Methods Consenting pregnant, gestational age 16–29 weeks, having met the inclusion/exclusion criteria were enrolled into one of the 5 study centres within Ikenne and Remo North LGA, Ogun State. Subjects were screened for malaria using microscopy, RDT and PCR, from enrolment to delivery. Positive malaria parasite samples were further analysed for Plasmodium falciparum dihydrofolate-reductase (Pfdhfr) and Plasmodium falciparum dihydropteroate-synthase (Pfdhps) mutations. All result were entered into REDCap® database and statistical analysis done using Microsoft Excel® 2019 and Stata 17®.

Results A total of 520 women, mean gestational age of 21 weeks were enrolled. Participants had average of 4 visits and 4 doses of SP before delivery. The prevalence of malaria parasitaemia was 2.9%, 4.8% and 35.5% using microscopy, RDT and PCR analysis respectively. There were 87 (19.4%) clinical malaria and 361 (80.6%) asymptomatic cases during the study. A total of 114 malaria positive samples were analysed for mutations. 51.8% were positive for mutations, while 4-points mutations were most prevalent (14.0%) and 4.4% had all 10-points mutations for Pfdhfr and Pfdhps. There were significantly more Pfdhfr mutations than Pfdhps and significantly higher mutations at enrolment.

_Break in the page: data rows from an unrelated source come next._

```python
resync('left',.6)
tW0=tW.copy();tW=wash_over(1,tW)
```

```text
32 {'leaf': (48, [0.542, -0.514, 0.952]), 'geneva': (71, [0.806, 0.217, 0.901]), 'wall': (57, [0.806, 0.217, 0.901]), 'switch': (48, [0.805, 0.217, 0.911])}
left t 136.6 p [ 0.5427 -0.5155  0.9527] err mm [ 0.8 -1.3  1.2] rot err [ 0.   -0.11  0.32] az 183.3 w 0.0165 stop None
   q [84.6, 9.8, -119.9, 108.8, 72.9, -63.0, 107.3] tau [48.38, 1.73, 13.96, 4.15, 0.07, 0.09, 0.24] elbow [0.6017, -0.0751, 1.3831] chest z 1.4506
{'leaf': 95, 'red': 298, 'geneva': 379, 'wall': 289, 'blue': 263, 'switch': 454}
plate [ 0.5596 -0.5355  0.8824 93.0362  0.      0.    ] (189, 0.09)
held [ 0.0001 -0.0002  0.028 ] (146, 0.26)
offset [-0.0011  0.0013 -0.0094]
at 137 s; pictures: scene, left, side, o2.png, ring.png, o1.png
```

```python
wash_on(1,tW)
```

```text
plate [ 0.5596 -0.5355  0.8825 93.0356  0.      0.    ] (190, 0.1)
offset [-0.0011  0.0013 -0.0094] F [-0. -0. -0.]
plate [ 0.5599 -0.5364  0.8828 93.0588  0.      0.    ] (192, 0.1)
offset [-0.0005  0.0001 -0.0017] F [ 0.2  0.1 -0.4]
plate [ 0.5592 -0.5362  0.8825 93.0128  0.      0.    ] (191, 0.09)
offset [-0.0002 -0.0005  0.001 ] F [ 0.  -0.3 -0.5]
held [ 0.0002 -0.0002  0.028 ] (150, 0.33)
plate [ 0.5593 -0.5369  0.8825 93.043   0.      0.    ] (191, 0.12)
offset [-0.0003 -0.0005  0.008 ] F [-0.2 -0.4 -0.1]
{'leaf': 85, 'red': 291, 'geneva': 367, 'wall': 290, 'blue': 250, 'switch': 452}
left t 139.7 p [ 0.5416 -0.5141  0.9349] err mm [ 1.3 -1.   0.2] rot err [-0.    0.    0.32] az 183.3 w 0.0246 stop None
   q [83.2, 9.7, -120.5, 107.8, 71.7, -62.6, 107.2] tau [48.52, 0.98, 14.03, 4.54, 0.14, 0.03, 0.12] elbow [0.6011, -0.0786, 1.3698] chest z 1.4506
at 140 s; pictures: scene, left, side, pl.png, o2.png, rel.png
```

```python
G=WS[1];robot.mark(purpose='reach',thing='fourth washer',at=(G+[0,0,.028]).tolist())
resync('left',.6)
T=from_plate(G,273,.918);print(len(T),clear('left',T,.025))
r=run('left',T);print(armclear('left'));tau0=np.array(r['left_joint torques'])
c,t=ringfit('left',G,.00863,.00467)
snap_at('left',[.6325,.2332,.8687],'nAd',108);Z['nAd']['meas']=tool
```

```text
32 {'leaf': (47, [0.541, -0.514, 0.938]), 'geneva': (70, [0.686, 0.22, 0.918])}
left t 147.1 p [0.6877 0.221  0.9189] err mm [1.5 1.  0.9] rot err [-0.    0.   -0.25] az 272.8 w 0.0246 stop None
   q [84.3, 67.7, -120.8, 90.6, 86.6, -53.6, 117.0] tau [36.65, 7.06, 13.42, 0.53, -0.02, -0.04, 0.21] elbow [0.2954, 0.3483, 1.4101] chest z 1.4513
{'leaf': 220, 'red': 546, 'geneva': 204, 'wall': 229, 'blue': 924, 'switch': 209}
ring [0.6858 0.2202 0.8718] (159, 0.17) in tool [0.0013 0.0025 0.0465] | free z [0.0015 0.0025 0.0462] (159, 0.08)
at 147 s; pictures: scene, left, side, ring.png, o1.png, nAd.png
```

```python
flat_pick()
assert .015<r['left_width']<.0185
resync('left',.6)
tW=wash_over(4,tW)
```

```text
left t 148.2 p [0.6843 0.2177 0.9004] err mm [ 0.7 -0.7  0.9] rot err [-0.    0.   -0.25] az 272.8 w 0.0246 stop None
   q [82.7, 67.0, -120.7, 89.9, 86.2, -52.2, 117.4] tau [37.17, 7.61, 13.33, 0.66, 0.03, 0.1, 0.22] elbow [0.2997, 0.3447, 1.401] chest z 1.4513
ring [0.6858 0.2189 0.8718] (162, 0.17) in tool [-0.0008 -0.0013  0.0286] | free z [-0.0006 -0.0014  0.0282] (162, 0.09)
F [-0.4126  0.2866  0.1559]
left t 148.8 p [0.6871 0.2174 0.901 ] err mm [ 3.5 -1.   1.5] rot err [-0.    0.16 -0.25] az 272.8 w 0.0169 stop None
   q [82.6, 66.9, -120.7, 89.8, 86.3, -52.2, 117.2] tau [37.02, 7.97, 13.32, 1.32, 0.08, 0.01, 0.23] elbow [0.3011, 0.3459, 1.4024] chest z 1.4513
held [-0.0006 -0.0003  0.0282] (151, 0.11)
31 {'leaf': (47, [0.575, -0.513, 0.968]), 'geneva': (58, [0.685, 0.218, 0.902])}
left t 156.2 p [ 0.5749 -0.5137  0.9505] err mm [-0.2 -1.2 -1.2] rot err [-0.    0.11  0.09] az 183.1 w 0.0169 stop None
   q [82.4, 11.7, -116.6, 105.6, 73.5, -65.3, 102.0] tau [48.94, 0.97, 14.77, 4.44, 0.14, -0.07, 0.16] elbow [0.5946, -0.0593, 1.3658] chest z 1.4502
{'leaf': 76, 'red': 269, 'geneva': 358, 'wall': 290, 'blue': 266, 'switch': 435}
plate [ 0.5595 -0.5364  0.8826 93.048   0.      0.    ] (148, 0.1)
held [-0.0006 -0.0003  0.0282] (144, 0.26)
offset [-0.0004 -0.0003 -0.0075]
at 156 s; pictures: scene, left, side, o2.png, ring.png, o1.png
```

Conclusion The prevalence of clinical malaria was low considering Nigeria is endemic for the disease, but high asymptomatic cases. Higher Pfdhfr/Pfdhps mutations were seen at enrolment. This study is the first to report the use of 6 doses of IPT-SP and all 10-points mutations for Pfdhfr/Pfdhps, which are definitive markers for SP resistance.